Group 5 sees ME business 'under pressure'
Johannesburg, January 22, 2009
South African construction and engineering firm Group Five said on Wednesday that global credit crisis and lower oil price had hit its business badly in the Middle East.
According to Group 5, its African and Eastern European operations remained buoyant and the company expected a strong improvement in earnings for the full year.
'However, the company's business in the Middle East is under pressure. Dubai authorities had terminated a 3.3 billion rand ($324 million) contract and had suspended a 654 million rand contract, Group Five said, said an official.
It said other contracts to the value of 563 million rand in Dubai, Abu Dhabi and Jordan were not affected.
Group 5 said it expected a 50 per cent rise in first-half earnings, but headline earnings per share (EPS) - which strips out certain one-off, non-trading and financial items - was expected to be 45 per cent to 55 percent higher for the six months to the end of December compared to the previous half.
The company's shares gained 3.98 percent after the statement was released and were trading up 1.04 percent at 34.01 rand at 0847 GMT, outperforming Johannesburg's Top 40 index, which was down 1.98 percent.

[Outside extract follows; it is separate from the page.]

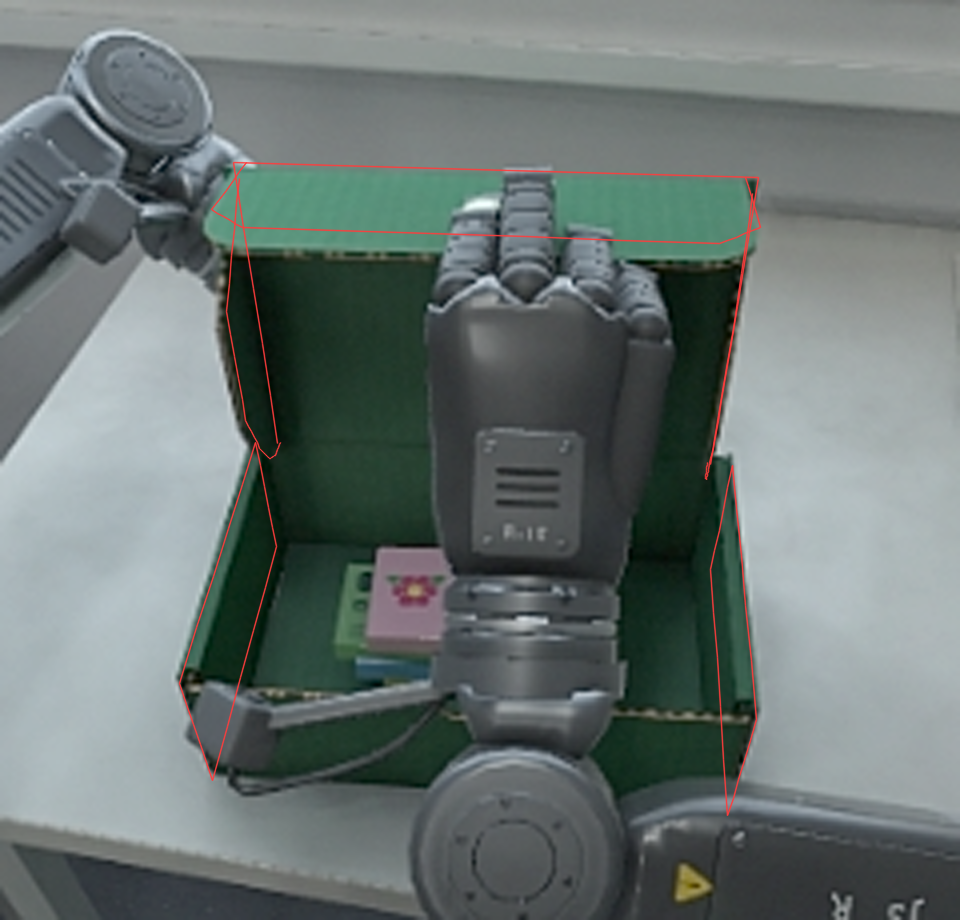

Group Five, which has been benefitting from a building boom in South Africa ahead of the 2010 soccer World Cup, also said it had won more than 2 billion rand worth of public infrastructure contracts since November 2008.
'It's good news and bad news. On the earnings front, I think it was a pretty good performance, but some negative news throughout the Middle East,' a Johannesburg-based construction analyst said. 'It's going to be tough,' he added.